Nesse contexto, emerge a chamada subordinação algorítmica. Diferentemente da subordinação clássica, baseada em ordens diretas, nas plataformas digitais o controle ocorre por algoritmos que definem preços, distribuem tarefas, avaliam desempenho e podem até excluir trabalhadores. Ainda que formalmente autônomo, o trabalhador pode estar inserido em um sistema altamente controlado, com autonomia apenas aparente.

A experiência internacional evidencia que a tecnologia não elimina a subordinação, apenas a transforma. A União Europeia, por meio da Diretiva 2831/2024, estabelece presunção de vínculo quando há controle relevante da plataforma, além de impor transparência algorítmica. Na Espanha, a Ley Rider reconhece entregadores como empregados. No Reino Unido, o caso Uber v. Aslam garantiu direitos típicos a motoristas classificados como “workers”. Já nos Estados Unidos, o modelo oscila entre proteção e flexibilização, revelando a dificuldade de equilíbrio regulatório.

No Brasil, o PLP 152/2025 representa tentativa de construção de um modelo intermediário.

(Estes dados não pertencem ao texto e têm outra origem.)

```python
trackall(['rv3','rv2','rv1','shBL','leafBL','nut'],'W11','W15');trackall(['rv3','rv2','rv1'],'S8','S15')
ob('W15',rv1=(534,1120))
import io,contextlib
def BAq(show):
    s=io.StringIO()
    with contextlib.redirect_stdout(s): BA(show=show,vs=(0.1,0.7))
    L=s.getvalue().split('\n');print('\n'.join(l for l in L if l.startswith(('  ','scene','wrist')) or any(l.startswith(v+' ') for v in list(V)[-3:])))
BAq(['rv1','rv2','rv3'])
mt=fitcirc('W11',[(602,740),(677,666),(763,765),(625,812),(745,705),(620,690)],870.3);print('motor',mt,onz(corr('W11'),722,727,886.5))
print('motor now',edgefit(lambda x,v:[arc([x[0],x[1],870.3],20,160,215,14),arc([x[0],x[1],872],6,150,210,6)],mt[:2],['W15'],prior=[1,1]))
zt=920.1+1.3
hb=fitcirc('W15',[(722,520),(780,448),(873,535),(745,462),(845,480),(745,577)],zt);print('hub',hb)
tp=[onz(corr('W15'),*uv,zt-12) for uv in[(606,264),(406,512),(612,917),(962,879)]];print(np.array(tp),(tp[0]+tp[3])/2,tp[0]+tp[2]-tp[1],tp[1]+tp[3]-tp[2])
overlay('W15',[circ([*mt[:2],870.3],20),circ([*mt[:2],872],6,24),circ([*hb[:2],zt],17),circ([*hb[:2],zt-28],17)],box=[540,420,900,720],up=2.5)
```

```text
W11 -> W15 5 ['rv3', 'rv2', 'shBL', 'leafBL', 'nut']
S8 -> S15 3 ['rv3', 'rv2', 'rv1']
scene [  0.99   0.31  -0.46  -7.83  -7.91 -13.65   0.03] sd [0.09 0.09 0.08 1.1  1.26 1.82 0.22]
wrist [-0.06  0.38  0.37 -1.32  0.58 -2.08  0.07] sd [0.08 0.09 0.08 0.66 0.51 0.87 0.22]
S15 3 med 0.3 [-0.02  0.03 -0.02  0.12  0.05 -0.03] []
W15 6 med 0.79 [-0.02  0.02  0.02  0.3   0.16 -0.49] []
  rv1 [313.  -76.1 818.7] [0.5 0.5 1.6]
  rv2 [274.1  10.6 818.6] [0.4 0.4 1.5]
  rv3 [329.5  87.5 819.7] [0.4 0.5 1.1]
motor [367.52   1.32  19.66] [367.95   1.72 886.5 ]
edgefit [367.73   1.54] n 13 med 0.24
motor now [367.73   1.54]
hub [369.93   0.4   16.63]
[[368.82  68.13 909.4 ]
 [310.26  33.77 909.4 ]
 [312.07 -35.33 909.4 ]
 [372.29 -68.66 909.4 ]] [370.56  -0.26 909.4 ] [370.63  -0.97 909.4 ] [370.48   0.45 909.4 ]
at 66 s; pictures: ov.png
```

A proposta busca assegurar remuneração mínima, proteção social e previdenciária, sem descaracterizar o vínculo autônomo. Trata-se de uma resposta normativa que reconhece as especificidades da economia digital e a necessidade de inclusão previdenciária dos trabalhadores de plataformas, alinhando-se a propostas como a Previdência 4.0.

Sob a ótica econômica, a pejotização reduz custos, amplia oportunidades e favorece a dinâmica da economia digital. Sob a ótica social, pode implicar renúncia a direitos fundamentais previstos no art. 7º da Constituição. O desafio não está em proibir ou permitir, mas em regular adequadamente, evitando abusos sem inviabilizar novos modelos produtivos.

Outro ponto sensível é o ônus da prova. Se concentrado no trabalhador, pode inviabilizar o acesso à justiça, sobretudo diante da opacidade algorítmica. Por outro lado, sua inversão automática pode gerar insegurança jurídica. A solução tende a envolver critérios de distribuição dinâmica, considerando quem detém as informações e os meios de prova.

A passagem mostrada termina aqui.